The Power of Packaging: Snow Job (1983)
I can’t believe I’ve been so remiss to not yet share the card art for Snow Job. He’s one of my (many) faves from 1983, and one of the reasons why I got hooked on Joes that year. I don’t think I need to do much more gabbing at this point; I’ll just let the images speak for themselves. Although I do want to point out this is the first package image of what would become known as the Sunbow Rifle–the XMLR-3A laser rifle.
I like the wire connecting his gun to some unknown power source. I wonder if that was ever part of the figure or never made it beyond the artwork.
I never noticed that before. So I googled, 1983 G.I. Joe Snow Job card art, and I saw a whole image of that card art, and saw that cable. Now I am wondering why did the folks that were designing this figure, and it’s accessories, decided to changed that. By the way, thank you very much for pointing that out to us over here.
”Snow Job, along with the Polar Battle Bear Skimobile ,introduced in Marvel Comics G.I.Joe issue #11,made him very interesting to the early line ,during 1983.”
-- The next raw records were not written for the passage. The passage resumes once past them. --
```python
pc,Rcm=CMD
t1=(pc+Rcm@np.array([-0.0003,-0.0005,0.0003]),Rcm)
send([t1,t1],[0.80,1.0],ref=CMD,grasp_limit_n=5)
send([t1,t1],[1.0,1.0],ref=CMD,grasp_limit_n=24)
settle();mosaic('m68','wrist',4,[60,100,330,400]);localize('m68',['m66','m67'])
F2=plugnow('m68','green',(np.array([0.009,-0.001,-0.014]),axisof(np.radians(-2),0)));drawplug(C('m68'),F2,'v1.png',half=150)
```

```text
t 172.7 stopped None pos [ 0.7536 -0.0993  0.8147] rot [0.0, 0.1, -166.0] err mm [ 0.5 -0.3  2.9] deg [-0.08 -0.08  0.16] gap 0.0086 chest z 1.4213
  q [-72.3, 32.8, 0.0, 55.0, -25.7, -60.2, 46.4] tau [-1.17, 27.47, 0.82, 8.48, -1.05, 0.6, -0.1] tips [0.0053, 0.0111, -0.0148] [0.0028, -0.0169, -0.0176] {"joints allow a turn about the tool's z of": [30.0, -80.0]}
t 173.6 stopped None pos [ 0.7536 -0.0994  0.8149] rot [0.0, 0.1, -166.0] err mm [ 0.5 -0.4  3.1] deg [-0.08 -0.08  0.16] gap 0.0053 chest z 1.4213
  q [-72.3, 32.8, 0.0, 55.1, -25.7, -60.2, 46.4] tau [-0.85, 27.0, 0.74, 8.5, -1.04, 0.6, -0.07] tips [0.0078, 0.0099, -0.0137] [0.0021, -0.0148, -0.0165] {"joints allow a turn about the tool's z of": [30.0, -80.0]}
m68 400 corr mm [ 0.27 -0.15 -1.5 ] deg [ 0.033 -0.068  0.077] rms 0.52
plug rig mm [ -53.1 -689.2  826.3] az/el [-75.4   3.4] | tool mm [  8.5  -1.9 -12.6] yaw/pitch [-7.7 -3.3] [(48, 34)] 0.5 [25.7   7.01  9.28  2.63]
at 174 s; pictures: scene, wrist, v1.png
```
Look at that pose! Pure action, maybe with a dash of James Bond. When I got Snow Job, I pretty much always had him skiing into battle crouched with his laser rifle like this. Didn’t matter if it wasn’t snowing.
Yeah. That image of Snow Job reminds me of the begining of A View To A Kill (and those two awesome songs, California Girls, and the other one played during the intro titles by Duran Duran). There is even a song in the soundtrack of that movie that is called, Snow Job (I swear, I’m not kidding). But here is the weird part, Snow Job came out in 1983, and that movie came out in 1985. Yeah, the 1980’s were freaking awesome like that.
Oh how I wish toylines were as well devised, beautifully illustrated, with great bios on the back and easily available via great disttibution….Hasbro, if you’re reading this…please bring back a JOE line like this to retail…
Had the original. Now have the 25th version and the POC versions….great character.
This one is impressive. Besides having an action pose, it illustrates many of his accessories. One of Snow Job’s strengths as an arctic trooper is his accessories (like Blizzard). Iceberg wasn’t give much to work with. Avalanche too because he was Battle Force 2000 although he had other elements making him interesting (cow camouflage, Spaceballs helmet, 1950s raygun rifle).
Yeah, that is the awful truth about the 1986 Iceberg figure (one of my most favorite G.I. Joe figures), no skis, or even snowshoes. Well, at least the 90’s version had that awesome snowboard. But it’s just too bad that the 1997 version was not released with it, though. A real shame, and a lost opportunity to release what could have been the best Iceberg figure of all of them. As for the Battle Force 2000, ever since I saw the commercials for them around 1987, where they appear fighting some Cobras in some cold snowy place, I have always considered all of those guys, and their vehicles, to be some different kind of snow Joes, and snow vehicles, that use other colors other than white for snow camo uniforms. So to me, they are all snow Joes.
Thank you very much for showing both sides of the card. I find it really strange that of the figures released in 1983, both Destro, and Major Bludd (both labeled enemies, not Cobras, because they were not Cobra employees), had the information of their accessories printed on the side of their cards, but the Joes had theirs printed on the top of the cards below the blue stripe. I believe that was changed in 1984, if I’m not mistaking. Just like I commented on that rifle before, I still wish that the Hasbro folks had released a version of it in the colors from the cartoons, in some accessory pack with either ten, or twenty of them. That would have been awesome. But now that I’m thinking about it, why don’t they just do that today?